About and History
Program history
Late 2008
- Appleby proposes BCIT students could help returning Canadian Forces reservist Afghanistan veterans with making the transition back to civilian life and work after deployment abroad through military skills identification and transfer.
March 2009
- BCIT's Human Resource Management diploma program takes on the proposed skills transfer and career path development project as a graduating directed studies project. The project is known as the Reservist Re-entry Project.
September 2009
- The program becomes a pilot project heavily reliant on dedicated faculty members, recent graduates, and current students to donate their time to the project in addition to their daily responsibilities.
- Students in Free Enterprise (SIFE BCIT), joined the program to provide dedicated volunteers to provide a number of services including volunteer interviewers and entrepreneurship business consultants.
- Interest from current and former members of the Canadian Forces grows and nearby local 39th Brigade units get involved.
February 2010
- BCIT School of Business assumes operational responsibility for the program.
September 2010
- BCIT admits its first full time and part time students through the Reservist Re-entry Program into BCIT diploma and degree programs
- The Reservist Re-entry Program is a feature highlight on several local and national print and broadcast news, including CTV National News, the Province Newspaper and the West Ender newspaper.
December 2010
- The program rebrands as the Honour House Skills Conversion Program to better reflect the diversity of the program participants as well as encompassing the primary services that it provides
February 2011
- The program starts to use the World of Work Inventory (WOWI) online career assessment tool as an additional tool to help identify the best fit educational programs and civilian career opportunities.
March 2011
- Collaboration begins with the University of Washington and the Washington National Guard to develop a similar program to support their local veterans.
September 2011
- The program trims its focus to military only participants and begins preparation on a similar, but separate program solely for first responders including fire fighters and paramedics, to be revealed in late Fall 2011.
Program team
Dr. Kevin Wainwright
Kevin started with the program in March 2009 when approached by fellow faculty member Fred Mandl. He is actively involved in the strategic development and direction of the program at the institute level, as well as a joint collaboration project with a consortium of American universities on making the educational transition for military veterans.

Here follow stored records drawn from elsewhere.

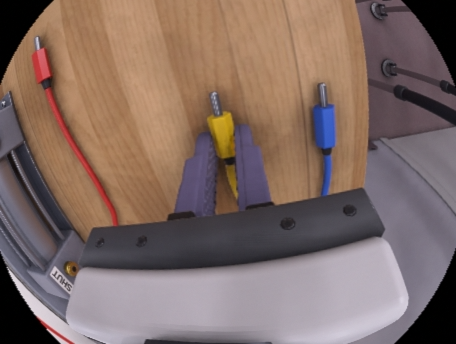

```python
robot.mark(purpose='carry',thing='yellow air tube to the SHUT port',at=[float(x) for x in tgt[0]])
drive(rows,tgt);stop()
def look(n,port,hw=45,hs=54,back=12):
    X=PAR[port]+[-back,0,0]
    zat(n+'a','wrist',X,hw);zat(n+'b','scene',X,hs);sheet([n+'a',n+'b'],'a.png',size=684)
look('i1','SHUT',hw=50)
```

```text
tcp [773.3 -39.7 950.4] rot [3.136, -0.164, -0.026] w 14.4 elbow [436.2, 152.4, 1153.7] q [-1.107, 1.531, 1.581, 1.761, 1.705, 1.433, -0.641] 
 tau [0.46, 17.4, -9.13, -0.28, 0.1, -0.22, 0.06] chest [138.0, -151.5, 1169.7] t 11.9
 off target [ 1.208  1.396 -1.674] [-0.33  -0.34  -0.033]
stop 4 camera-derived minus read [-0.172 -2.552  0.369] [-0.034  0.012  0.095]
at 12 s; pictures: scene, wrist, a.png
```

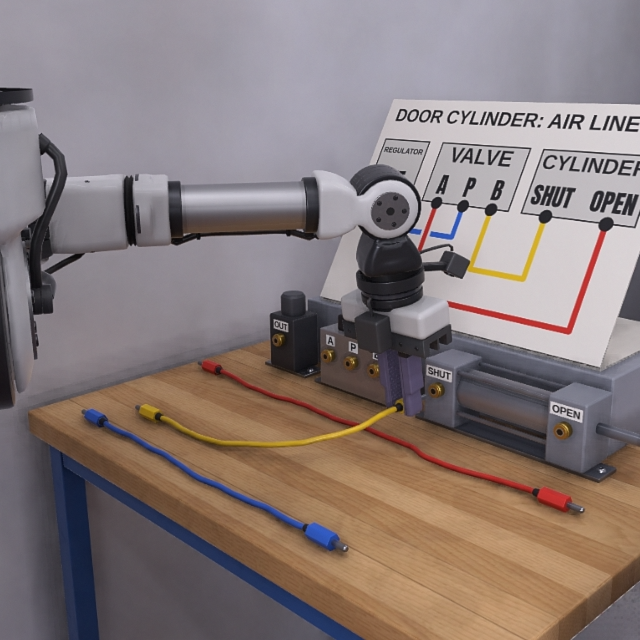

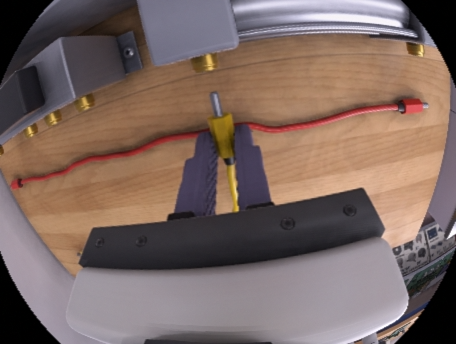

Kevin is currently the program head for the Bachelor of Business Administration program at BCIT and the coordinator for the SITE Center of Excellence, as well as a lecturer for both BCIT and Simon Fraser University. He has his B.A, M.A, and Ph.D of Arts all in Economics from SFU and is also a member of the Canadian Economics and Western Canada Economics Associations.
Natalie Condrashoff, CHRP
Natalie has also been involved with the program since its directed studies beginnings, then as a Human Resource Management student. Since September 2009 she has been the "front line" of the program; Natalie works directly with the program participants along their chosen pathway(s) and can be regularly seen at Canadian Forces units and events. At the institute level she works with BCIT diploma and degree programs to develop advanced placement pathways and educational equivalencies for program participants.
Natalie has a B.A. in Psychology from the University of Victoria and a Diploma in Human Resource Management from BCIT. She attained her CHRP designation in 2009 and is a member of BC HRMA.